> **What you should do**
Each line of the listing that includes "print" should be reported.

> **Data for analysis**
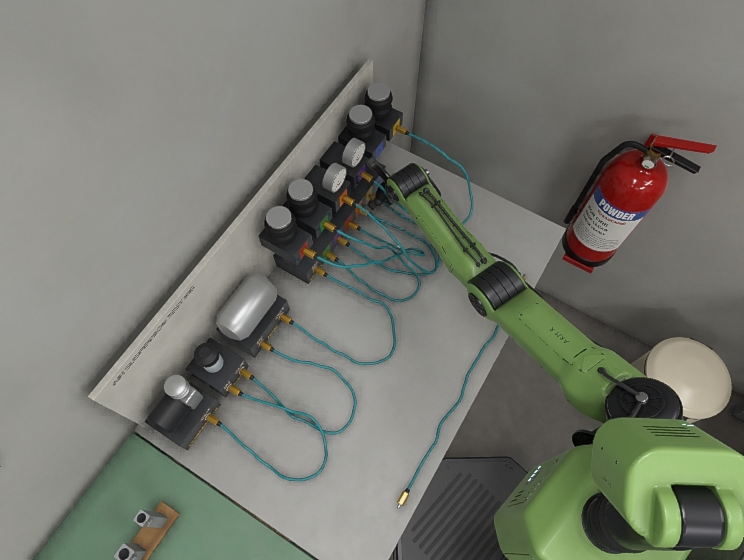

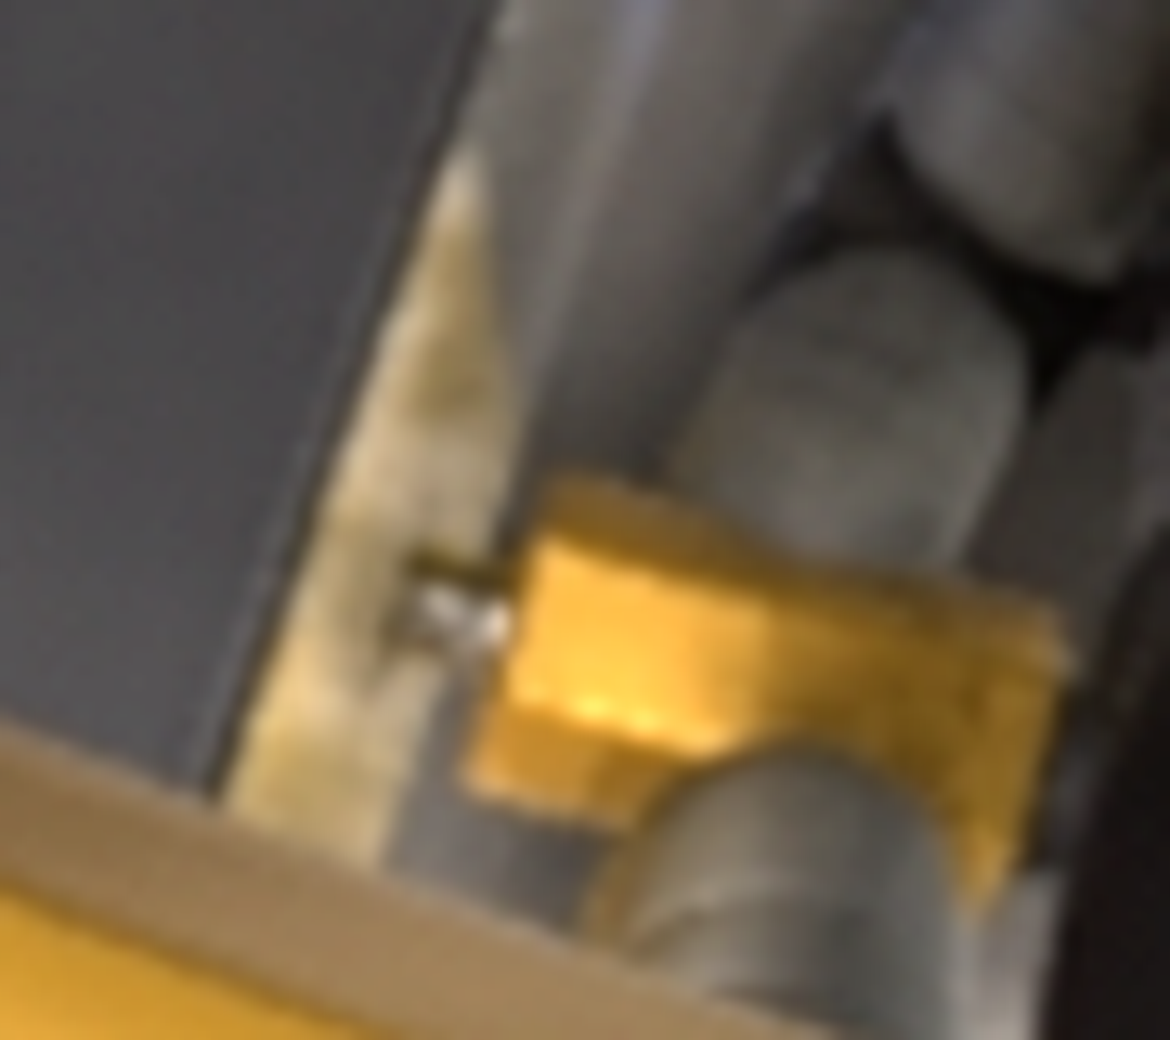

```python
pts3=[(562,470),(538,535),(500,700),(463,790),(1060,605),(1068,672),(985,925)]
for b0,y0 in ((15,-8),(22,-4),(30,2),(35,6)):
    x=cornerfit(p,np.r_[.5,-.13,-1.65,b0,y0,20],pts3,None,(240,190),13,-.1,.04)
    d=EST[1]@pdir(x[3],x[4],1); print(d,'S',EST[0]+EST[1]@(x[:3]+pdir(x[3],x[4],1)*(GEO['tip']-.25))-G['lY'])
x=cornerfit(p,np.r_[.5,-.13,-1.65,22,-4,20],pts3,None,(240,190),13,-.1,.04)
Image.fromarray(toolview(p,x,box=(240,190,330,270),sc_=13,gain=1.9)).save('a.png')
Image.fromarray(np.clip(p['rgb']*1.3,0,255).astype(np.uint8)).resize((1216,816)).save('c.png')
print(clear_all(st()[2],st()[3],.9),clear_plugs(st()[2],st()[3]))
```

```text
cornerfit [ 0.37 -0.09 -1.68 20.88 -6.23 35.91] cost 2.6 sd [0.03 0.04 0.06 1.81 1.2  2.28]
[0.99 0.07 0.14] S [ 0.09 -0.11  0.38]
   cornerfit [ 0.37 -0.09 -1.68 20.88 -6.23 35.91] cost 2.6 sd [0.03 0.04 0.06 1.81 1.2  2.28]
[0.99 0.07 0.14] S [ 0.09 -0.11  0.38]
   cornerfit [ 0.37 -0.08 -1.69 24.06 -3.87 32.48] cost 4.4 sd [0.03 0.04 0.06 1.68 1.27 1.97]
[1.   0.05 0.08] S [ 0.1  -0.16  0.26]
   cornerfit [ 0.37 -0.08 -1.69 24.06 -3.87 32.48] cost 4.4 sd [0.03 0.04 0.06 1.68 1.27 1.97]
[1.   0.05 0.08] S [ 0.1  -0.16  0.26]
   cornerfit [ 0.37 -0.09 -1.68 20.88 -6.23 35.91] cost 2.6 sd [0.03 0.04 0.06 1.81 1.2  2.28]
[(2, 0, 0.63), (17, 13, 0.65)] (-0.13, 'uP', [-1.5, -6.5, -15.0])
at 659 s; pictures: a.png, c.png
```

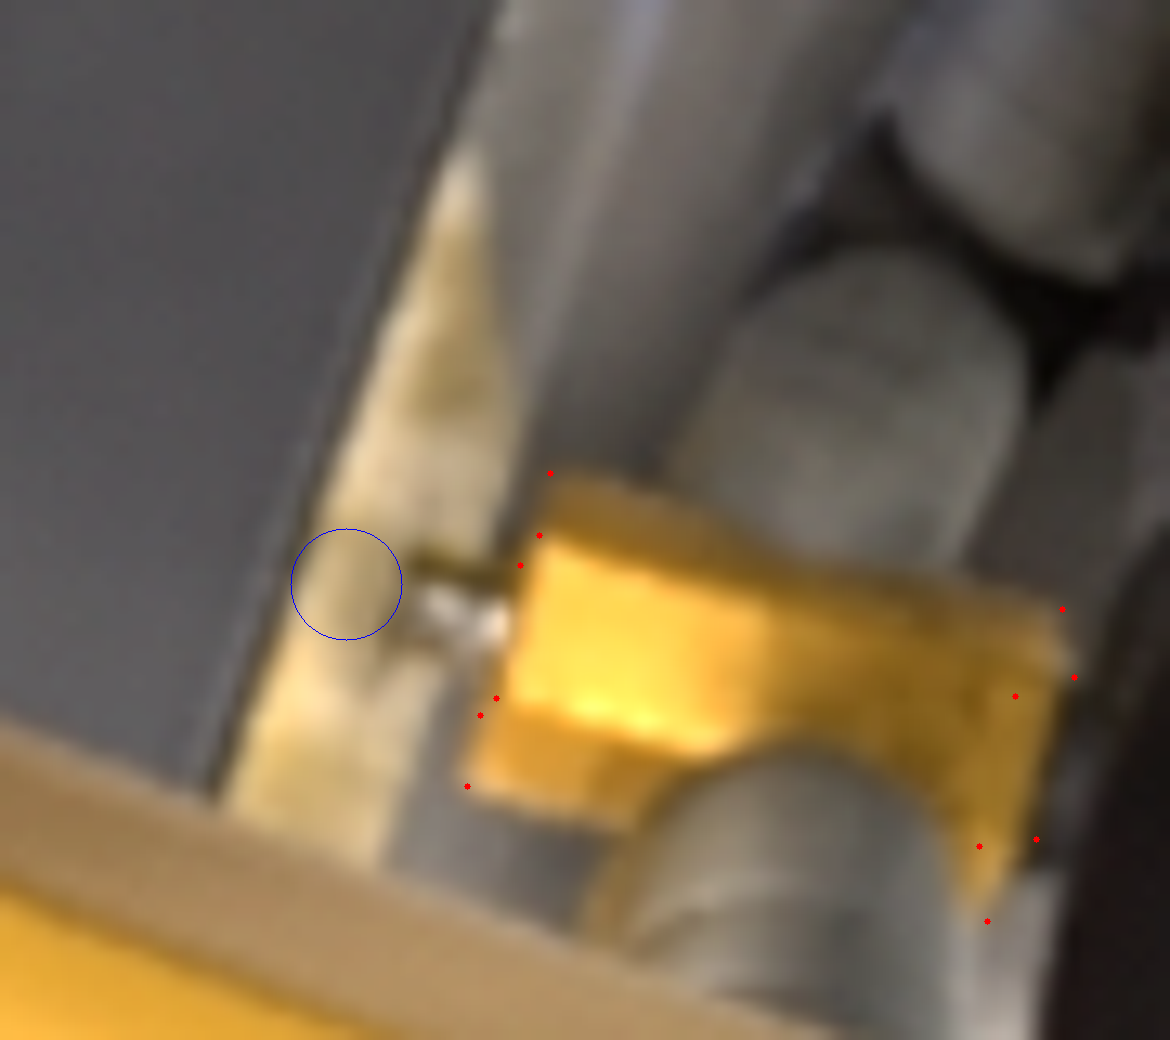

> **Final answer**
    d=EST[1]@pdir(x[3],x[4],1); print(d,'S',EST[0]+EST[1]@(x[:3]+pdir(x[3],x[4],1)*(GEO['tip']-.25))-G['lY'])
print(clear_all(st()[2],st()[3],.9),clear_plugs(st()[2],st()[3]))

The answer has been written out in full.